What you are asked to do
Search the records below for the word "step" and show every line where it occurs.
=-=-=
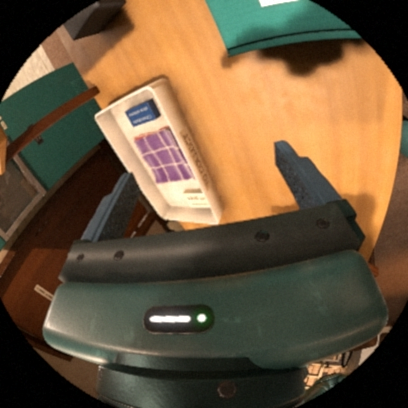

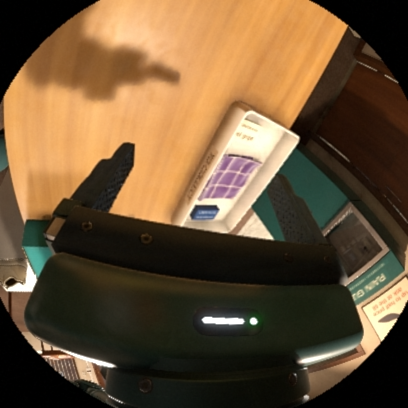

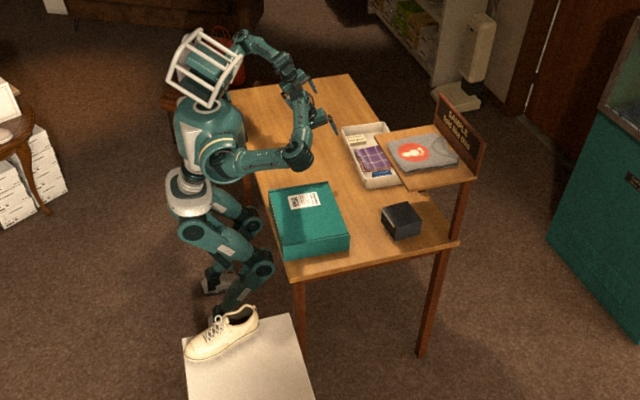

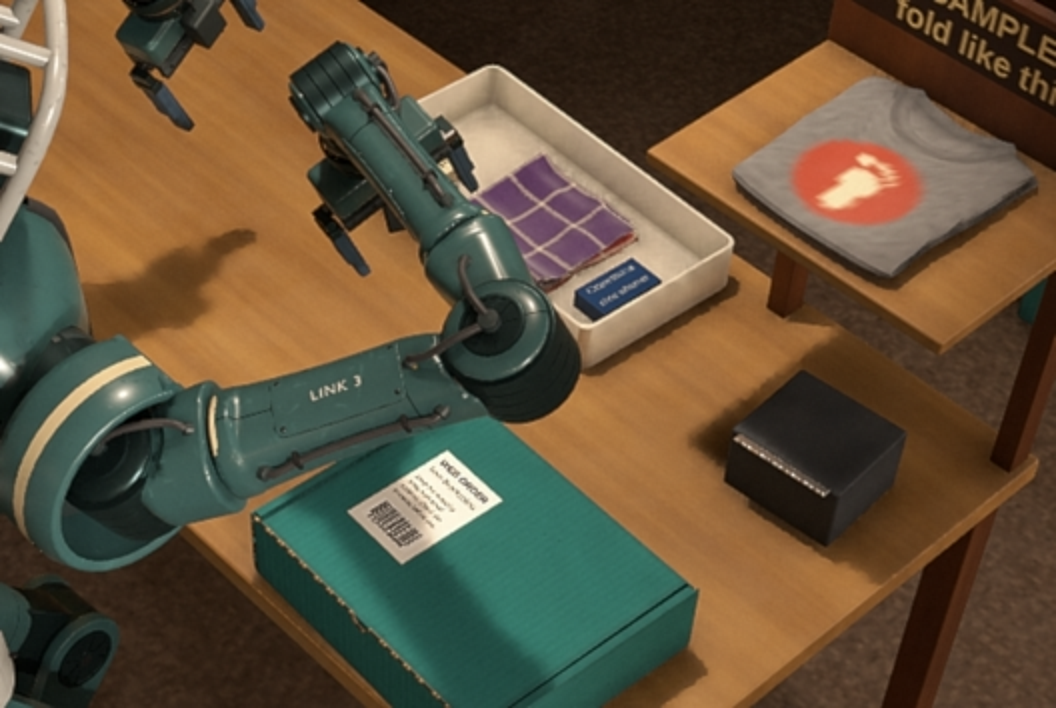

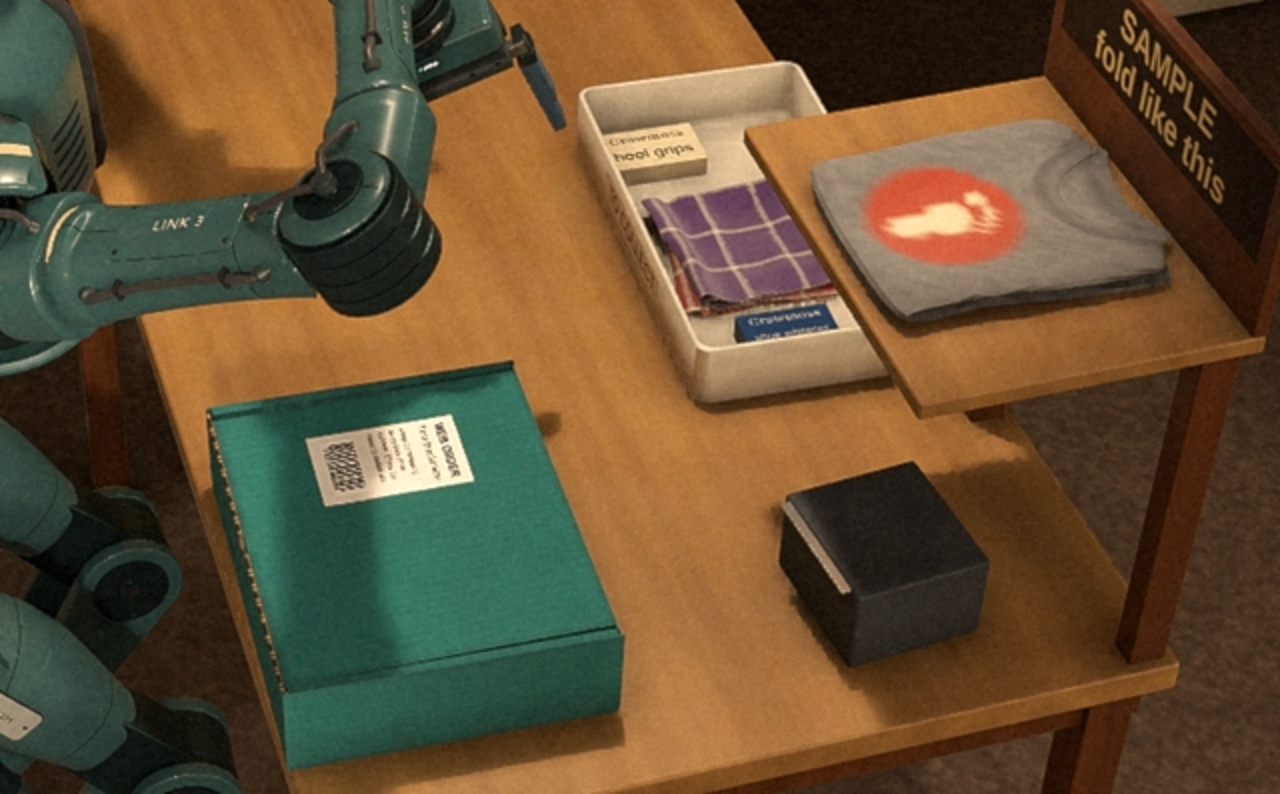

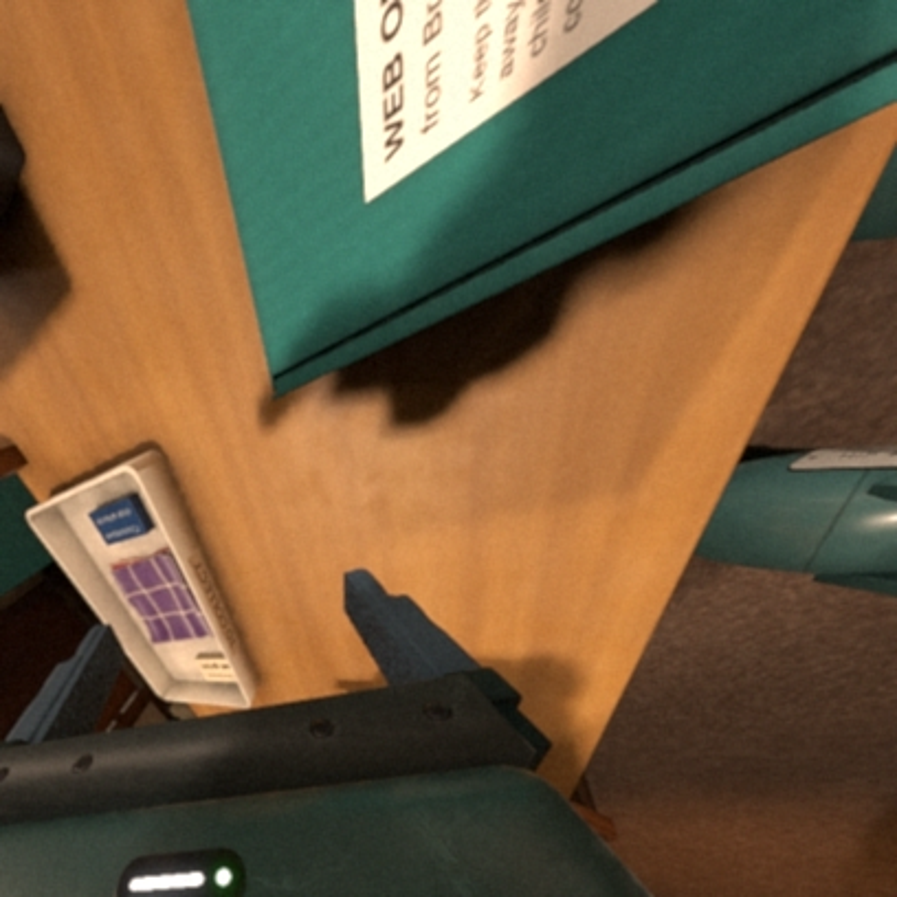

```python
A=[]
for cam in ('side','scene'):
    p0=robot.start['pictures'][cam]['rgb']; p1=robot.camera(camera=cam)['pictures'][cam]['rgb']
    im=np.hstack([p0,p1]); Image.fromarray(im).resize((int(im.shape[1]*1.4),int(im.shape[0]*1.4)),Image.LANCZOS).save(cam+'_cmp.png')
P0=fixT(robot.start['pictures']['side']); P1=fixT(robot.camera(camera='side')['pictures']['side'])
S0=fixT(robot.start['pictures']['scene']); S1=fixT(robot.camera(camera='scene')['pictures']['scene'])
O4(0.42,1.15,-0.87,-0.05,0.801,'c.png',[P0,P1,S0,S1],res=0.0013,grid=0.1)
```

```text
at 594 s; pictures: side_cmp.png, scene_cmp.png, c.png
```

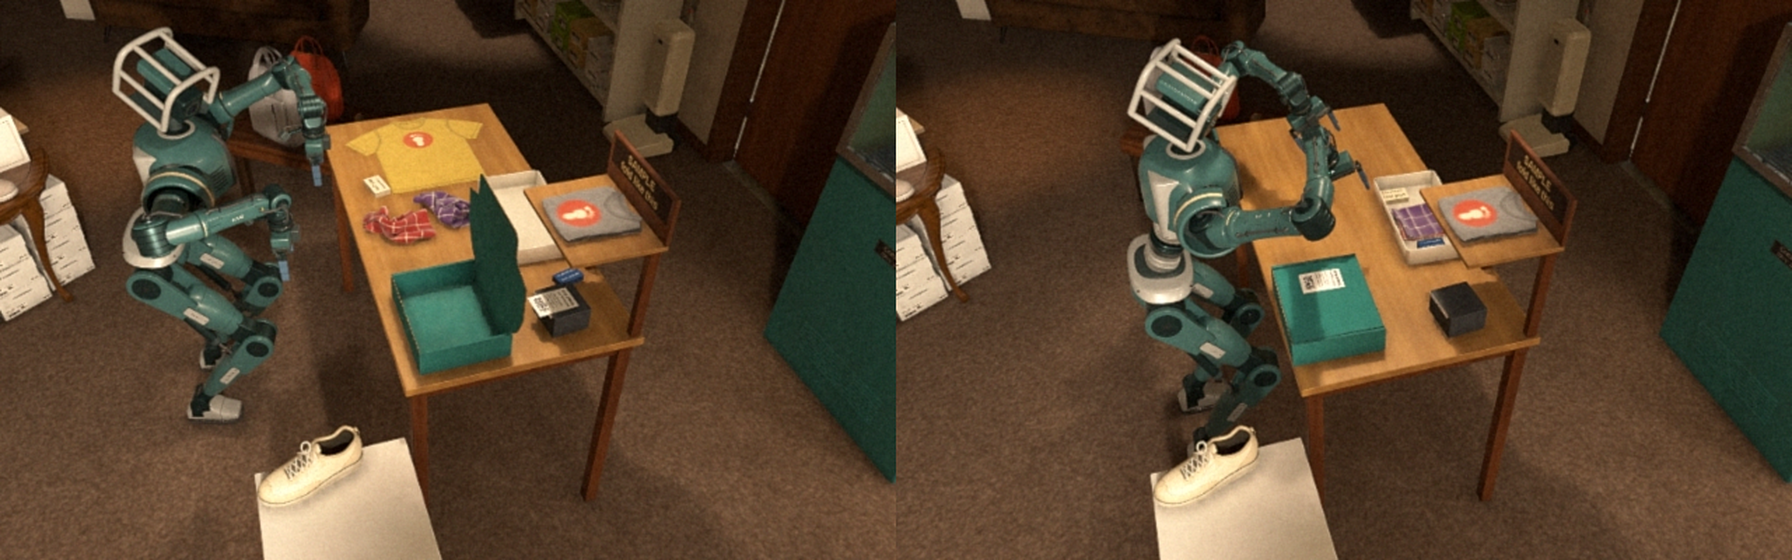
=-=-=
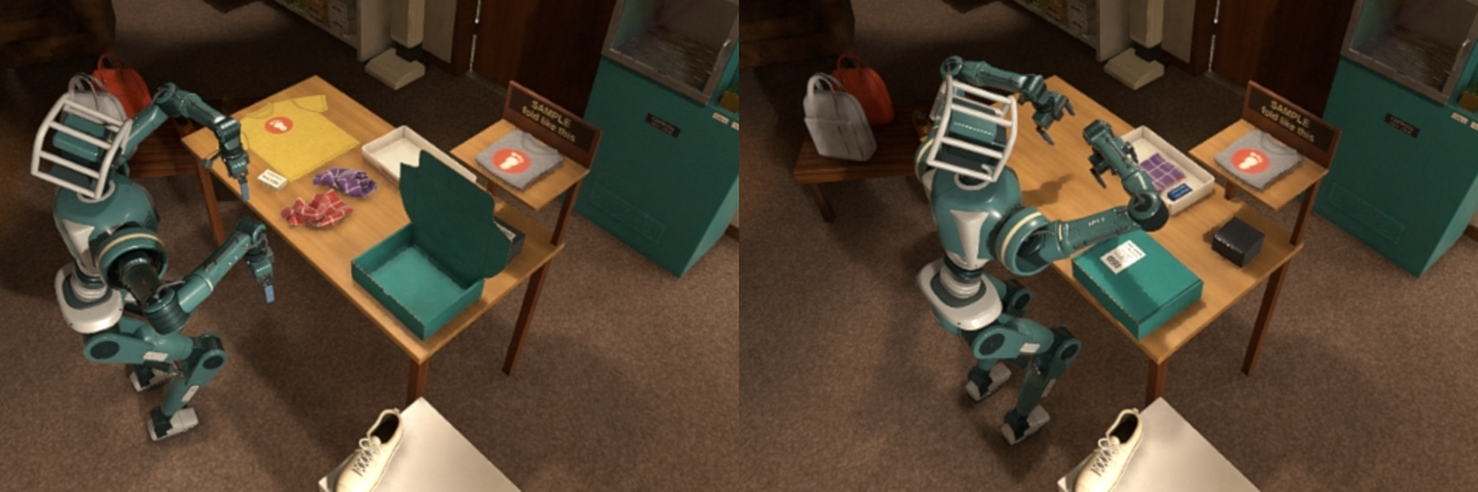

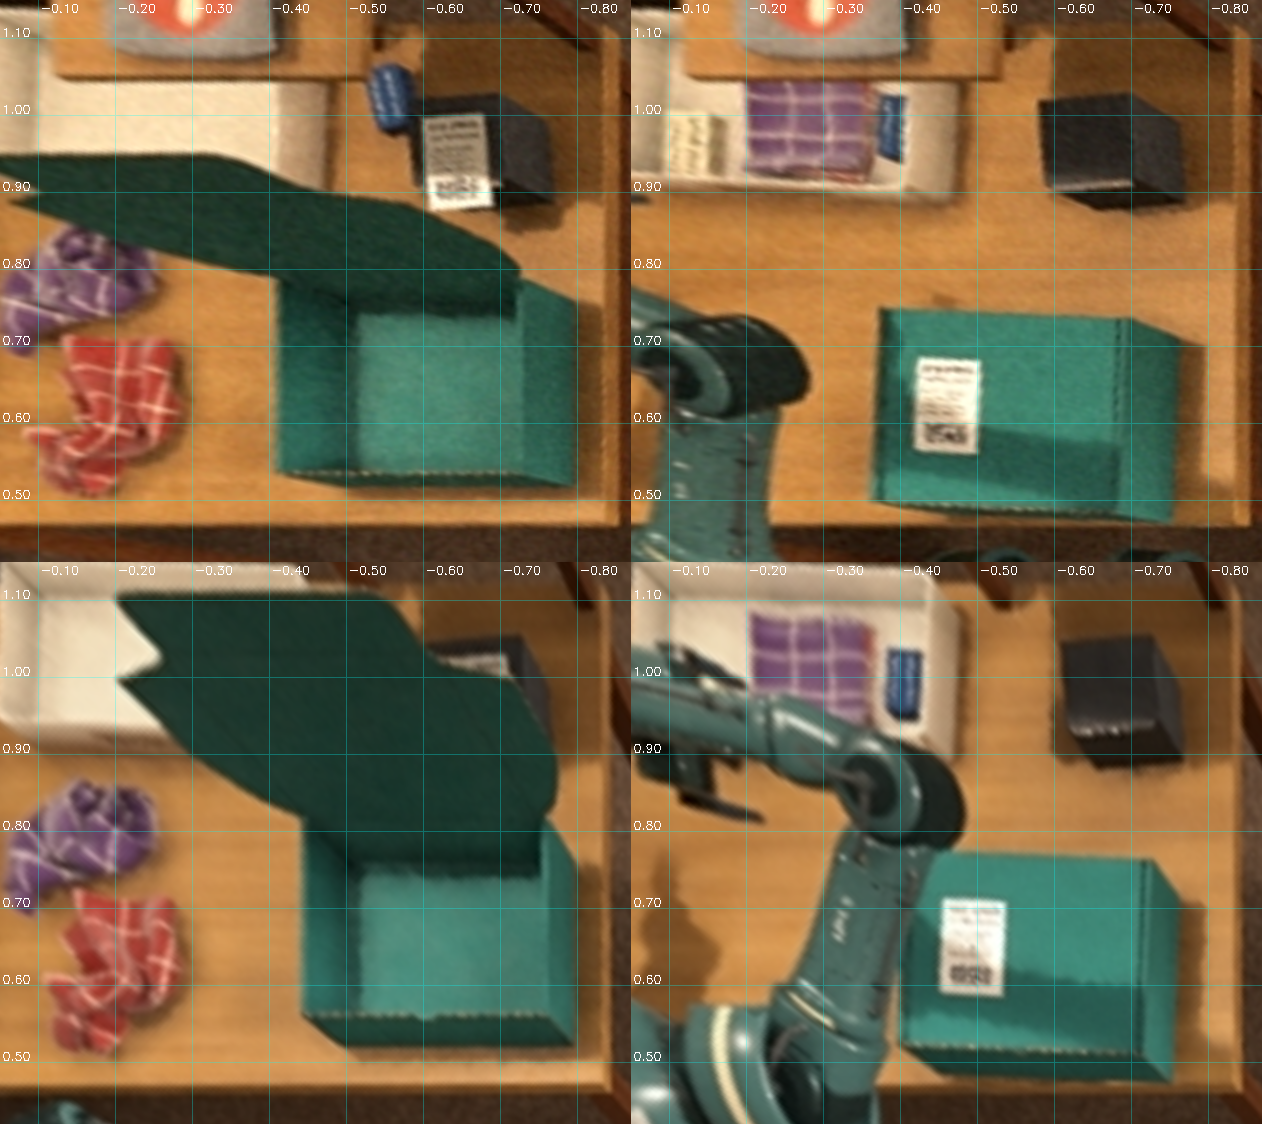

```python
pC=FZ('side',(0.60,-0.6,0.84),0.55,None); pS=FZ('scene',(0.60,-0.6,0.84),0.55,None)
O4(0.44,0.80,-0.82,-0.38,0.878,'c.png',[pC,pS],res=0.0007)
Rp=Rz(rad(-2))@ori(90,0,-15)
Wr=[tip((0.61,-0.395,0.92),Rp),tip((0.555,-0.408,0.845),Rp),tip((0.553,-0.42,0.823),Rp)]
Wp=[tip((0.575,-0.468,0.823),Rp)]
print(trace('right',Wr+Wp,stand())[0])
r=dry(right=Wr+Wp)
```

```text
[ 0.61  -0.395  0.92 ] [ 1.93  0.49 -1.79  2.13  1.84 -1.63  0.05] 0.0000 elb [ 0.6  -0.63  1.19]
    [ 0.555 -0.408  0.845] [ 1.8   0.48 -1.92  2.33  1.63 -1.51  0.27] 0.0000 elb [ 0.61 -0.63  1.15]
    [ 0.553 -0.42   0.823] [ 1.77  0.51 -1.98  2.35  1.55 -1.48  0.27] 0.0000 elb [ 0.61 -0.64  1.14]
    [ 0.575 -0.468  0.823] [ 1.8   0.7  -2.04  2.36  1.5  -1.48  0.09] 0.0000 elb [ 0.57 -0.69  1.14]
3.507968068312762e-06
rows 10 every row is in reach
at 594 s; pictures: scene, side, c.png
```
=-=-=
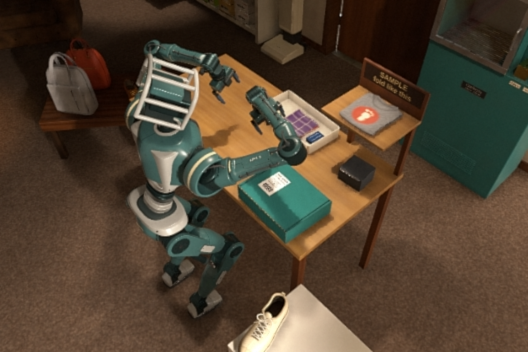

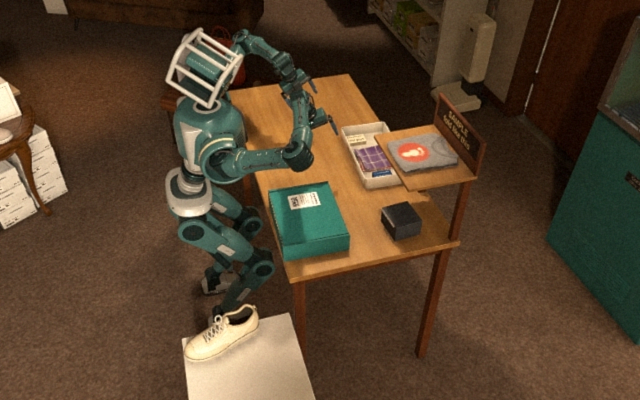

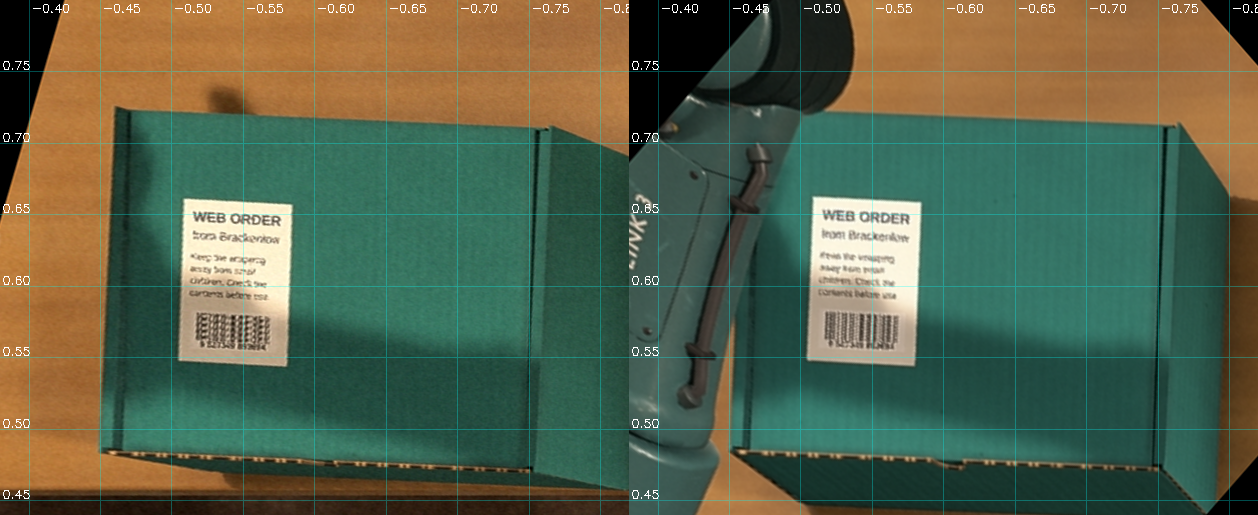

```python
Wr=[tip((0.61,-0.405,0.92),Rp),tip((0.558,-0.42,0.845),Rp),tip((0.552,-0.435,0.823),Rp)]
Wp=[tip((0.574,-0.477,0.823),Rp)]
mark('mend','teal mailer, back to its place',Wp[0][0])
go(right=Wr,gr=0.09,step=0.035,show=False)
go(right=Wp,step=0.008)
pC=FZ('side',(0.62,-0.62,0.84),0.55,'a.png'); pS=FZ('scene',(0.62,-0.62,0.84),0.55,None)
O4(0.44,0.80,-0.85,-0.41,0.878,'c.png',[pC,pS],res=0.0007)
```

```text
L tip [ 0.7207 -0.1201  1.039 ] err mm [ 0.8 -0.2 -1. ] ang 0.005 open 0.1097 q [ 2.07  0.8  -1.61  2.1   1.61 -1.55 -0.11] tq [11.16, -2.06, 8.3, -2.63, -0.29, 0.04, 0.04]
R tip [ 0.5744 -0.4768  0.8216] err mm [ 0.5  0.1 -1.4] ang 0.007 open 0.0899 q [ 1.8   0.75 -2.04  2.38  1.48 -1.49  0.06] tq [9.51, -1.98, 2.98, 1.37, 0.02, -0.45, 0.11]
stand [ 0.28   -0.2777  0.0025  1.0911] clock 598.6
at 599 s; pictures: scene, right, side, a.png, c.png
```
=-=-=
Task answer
go(right=Wr,gr=0.09,step=0.035,show=False)
go(right=Wp,step=0.008)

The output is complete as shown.